Median follow-up at the Feb 1, 2012, data cutoff was 12·5 months (IQR 7·7–16·0) for patients in the vemurafenib group and 9·5 months (IQR 3·1–14·7) for patients in the dacarbazine group. After initial treatment, some patients received additional anticancer therapies, including ipilimumab in 60 (18%) of 337 patients in the vemurafenib group and 73 (22%) of 338 patients in the dacarbazine group (table 2). 83 (25%) of 338 patients in the dacarbazine group crossed over to vemurafenib between January, 2011, and February, 2012.
Table 2.
Anticancer therapies received after initial treatment (randomised population)
| Dacarbazine (n=338) | Vemurafenib (n=337) | |
|---|---|---|
| Any | 149 (44%) | 122 (36%) |
| Ipilimumab* | 73 (22%) | 60 (18%) |
| Dabrafenib | 5 (1%) | 0 |
| Crossed over to vemurafenib | 83 (25%) | ·· |
Data are number of patients (%).
Eight patients received ipilimumab before commencing vemurafenib.
Because the cobas test is known to detect some cases with BRAFV600K mutations, we did DNA sequencing using the Sanger/454 methods retrospectively on DNA available from 673 of the 675 patients (336 patients in the vemurafenib group and 337 in the dacarbazine group) to differentiate BRAFV600E and BRAFV600K mutations. Of these 673 patients, Sanger/454 sequencing could not provide a valid result for 14 patients (six indeterminate results [three in each group]; eight with no sequence [four in each group]) and confirmed wild-type V600 for two patients whose tumours had been mutation-negative by the cobas test at screening (one in each group). Therefore, 657 (98%) of 671 patients had tumours that were cobas-positive at screening and for whom Sanger 454 sequencing results were available. Of these 657 tumours, 598 (91%) carried the BRAFV600E mutation (329 for dacarbazine, 328 for vemurafenib), 57 (9%) had the BRAFV600K mutation (24 for dacarbazine, 33 for vemurafenib), and two (<1%) had the BRAFV600D mutation (both in the dacarbazine group). Patient characteristics of the BRAFV600E and BRAFV600K populations confirm previous reports of older age in patients with the BRAFV600K mutation (table 3). One of the patients with a BRAFV600D mutation dropped out of the study before receiving study treatment.
Table 3.
Patient characteristics by mutation status (randomised population)11
| BRAFV600E (n=598) | BRAFV600K (n=57) | |
|---|---|---|
| Median age (years) | 53·0 (44·0–62·0) | 63·0 (47·0–65·0) |
|
| ||
| Geographical region | ||
| Australia/New Zealand | 72 (12%) | 5 (9%) |
| North America | 144 (24%) | 23 (40%) |
| Other | 18 (3%) | ·· |
| Western Europe | 364 (61%) | 29 (51%) |
|
| ||
| ECOG PS | ||
| 0 | 407 (68%) | 43 (75%) |
| 1 | 191 (32%) | 14 (25%) |
|
| ||
| Metastatic classification | ||
| M1a | 66 (11%) | 6 (11%) |
| M1b | 118 (20%) | 8 (14%) |
| M1c | 389 (65%) | 39 (68%) |
| Unresectable stage IIIc | 25 (4%) | 4 (7%) |
| Serum LDH elevated | 254 (42%) | 21 (37%) |
Data are number of patients (%), unless otherwise indicated. ECOG PS=Eastern Cooperative Oncology Group performance status. LDH=lactate dehydrogenase. Reprinted with permission from Massachusetts Medical Society, who own the copyright.

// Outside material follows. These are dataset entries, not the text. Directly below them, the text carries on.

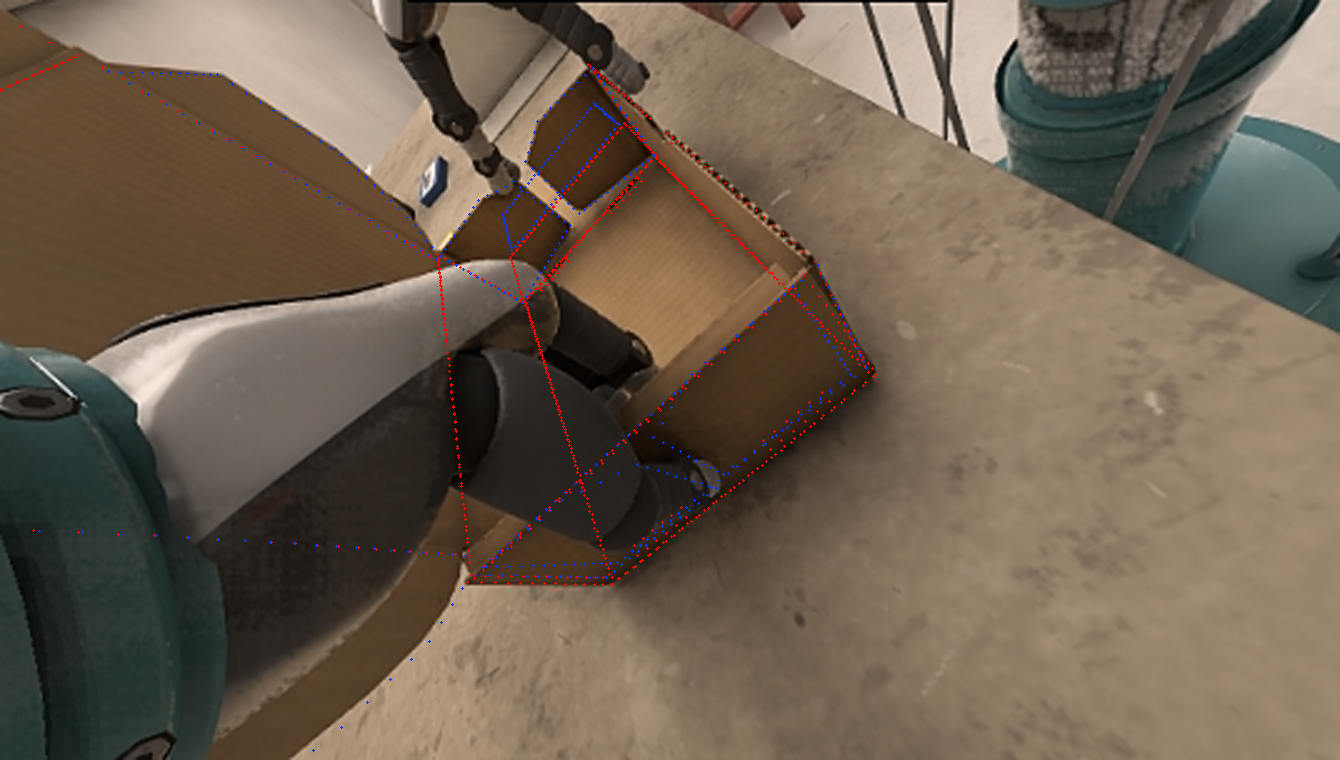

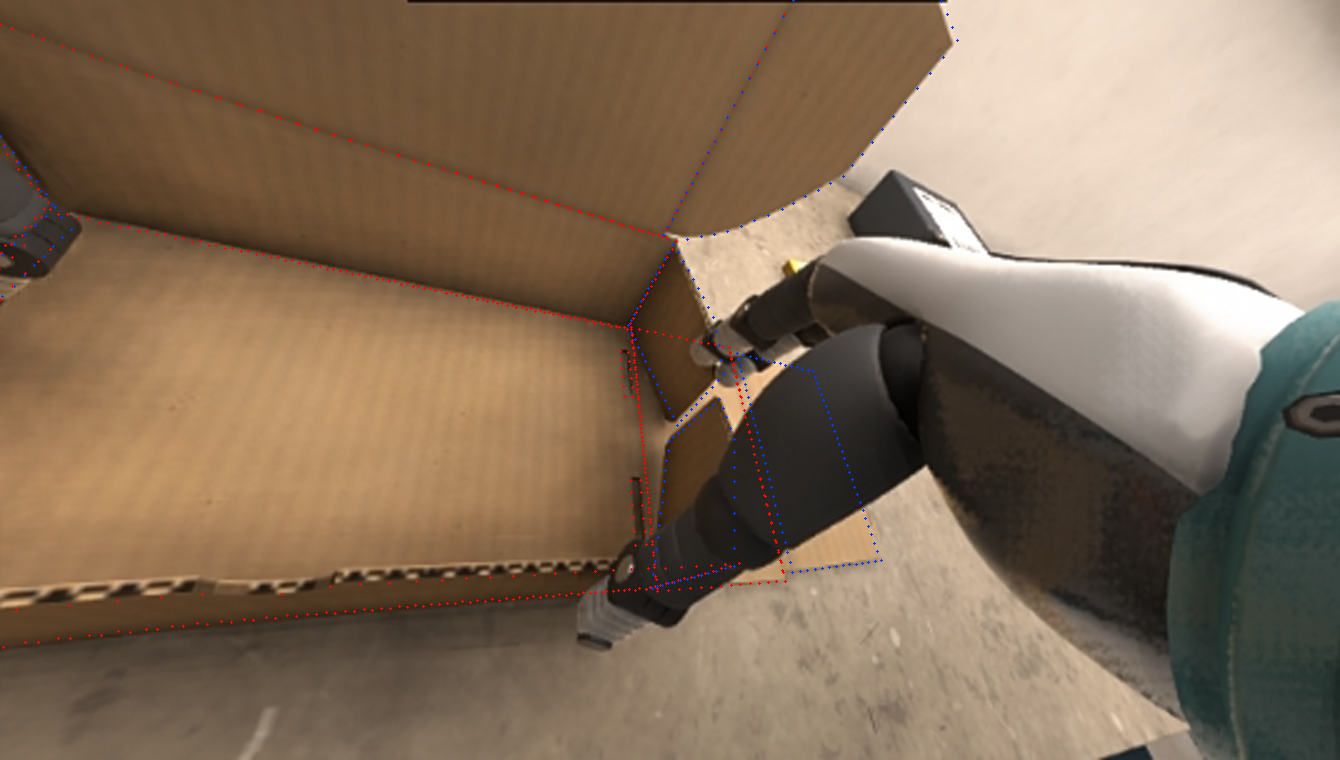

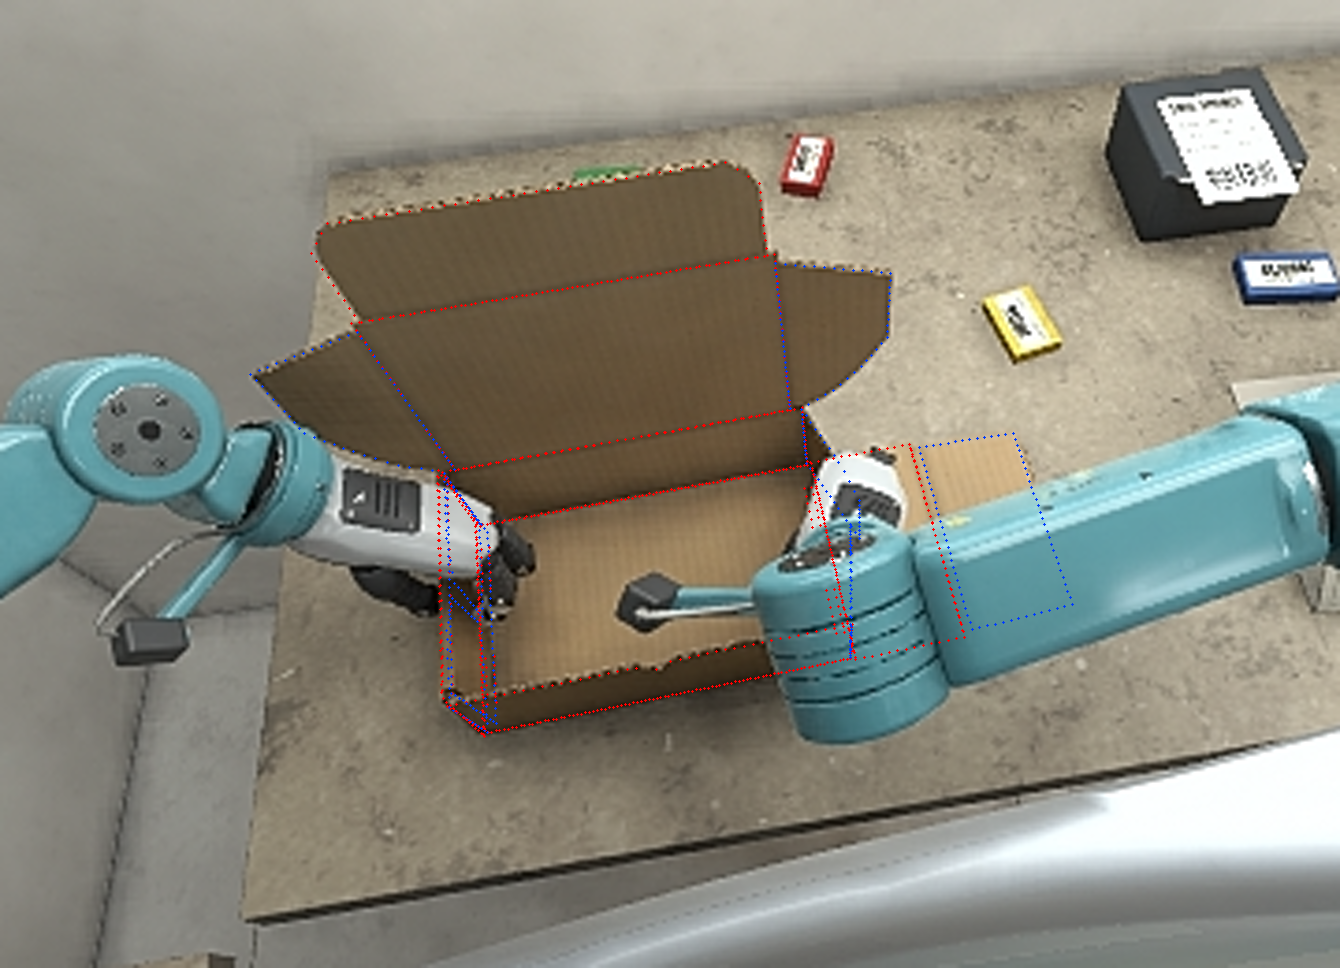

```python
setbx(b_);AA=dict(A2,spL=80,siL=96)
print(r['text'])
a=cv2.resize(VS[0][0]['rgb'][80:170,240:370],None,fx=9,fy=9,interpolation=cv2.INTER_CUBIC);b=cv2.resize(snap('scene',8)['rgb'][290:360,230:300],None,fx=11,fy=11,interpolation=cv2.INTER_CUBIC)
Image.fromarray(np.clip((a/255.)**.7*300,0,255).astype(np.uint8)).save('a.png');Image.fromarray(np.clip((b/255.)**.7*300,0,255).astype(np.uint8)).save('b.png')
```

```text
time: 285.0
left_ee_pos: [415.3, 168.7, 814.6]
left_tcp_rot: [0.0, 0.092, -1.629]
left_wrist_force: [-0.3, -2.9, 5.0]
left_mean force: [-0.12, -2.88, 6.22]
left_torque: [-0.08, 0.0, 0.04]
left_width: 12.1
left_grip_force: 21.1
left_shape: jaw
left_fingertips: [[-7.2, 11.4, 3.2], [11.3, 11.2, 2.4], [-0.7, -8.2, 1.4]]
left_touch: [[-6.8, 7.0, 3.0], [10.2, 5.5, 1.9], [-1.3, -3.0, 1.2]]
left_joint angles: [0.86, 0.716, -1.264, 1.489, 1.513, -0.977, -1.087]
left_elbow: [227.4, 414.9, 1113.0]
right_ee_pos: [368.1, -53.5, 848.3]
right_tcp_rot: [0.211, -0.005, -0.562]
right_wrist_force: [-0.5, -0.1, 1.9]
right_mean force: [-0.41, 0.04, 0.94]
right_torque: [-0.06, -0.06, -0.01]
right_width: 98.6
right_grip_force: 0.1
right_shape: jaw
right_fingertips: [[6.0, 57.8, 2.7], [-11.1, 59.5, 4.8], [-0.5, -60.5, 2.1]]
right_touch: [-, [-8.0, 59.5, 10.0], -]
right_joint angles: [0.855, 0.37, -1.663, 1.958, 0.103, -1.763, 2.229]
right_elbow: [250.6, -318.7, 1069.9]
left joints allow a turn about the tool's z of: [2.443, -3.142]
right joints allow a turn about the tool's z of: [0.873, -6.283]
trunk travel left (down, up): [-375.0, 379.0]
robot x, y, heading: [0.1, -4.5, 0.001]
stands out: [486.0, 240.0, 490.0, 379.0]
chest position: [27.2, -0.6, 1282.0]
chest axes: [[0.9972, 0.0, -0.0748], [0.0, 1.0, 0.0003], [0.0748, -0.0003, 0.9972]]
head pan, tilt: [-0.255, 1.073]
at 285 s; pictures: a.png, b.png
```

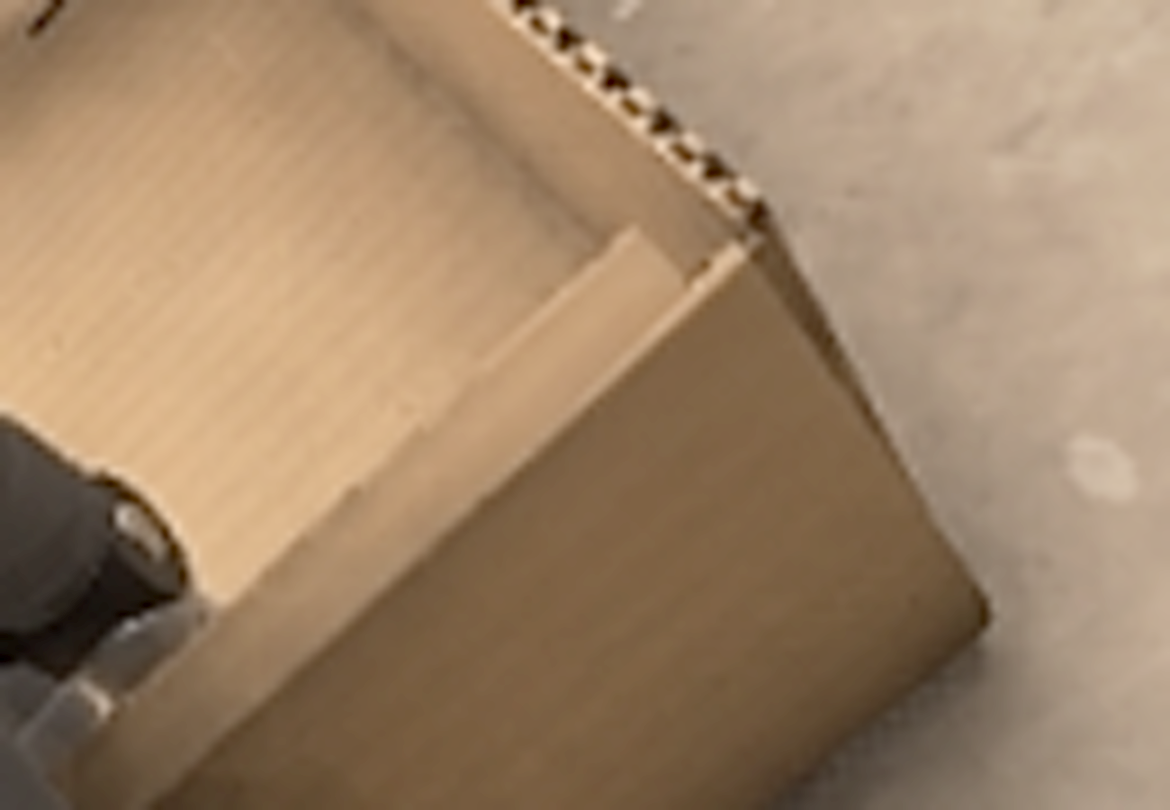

Median overall survival, censored at crossover, was 13·6 months (95% CI 12·0–15·2) in the vemurafenib group versus 9·7 months (7·9–12·8) in the dacarbazine group; 12 month overall survival was 56% (95% CI 50–61) for vemurafenib and 44% (38–51) for dacarbazine censored at crossover (figure 2). The HR for death in the vemurafenib group was 0·70 (95% CI 0·57–0·87; p=0·0008). Results from the sensitivity analysis to estimate the effect of crossover from dacarbazine to vemurafenib on HRs resulted in a range of HRs from 0·65 to 0·73 in favour of vemurafenib for all scenarios (appendix). Although the sensitivity analysis did not account for the effect of ipilimumab on the HR for death, it is notable that the use of ipilimumab after study treatments was similar in both groups. An intention-to-treat analysis of overall survival using the observed survival times, without regard to crossover, resulted in an HR of 0·76 (95% CI 0·63–0·93; p=0·0068; appendix). Results from stratified analyses were similar to the unstratified analyses (data not shown).
Figure 2.
Overall survival (randomised population; censored at crossover) for patients randomly assigned to vemurafenib or to dacarbazine (cutoff Feb 1, 2012)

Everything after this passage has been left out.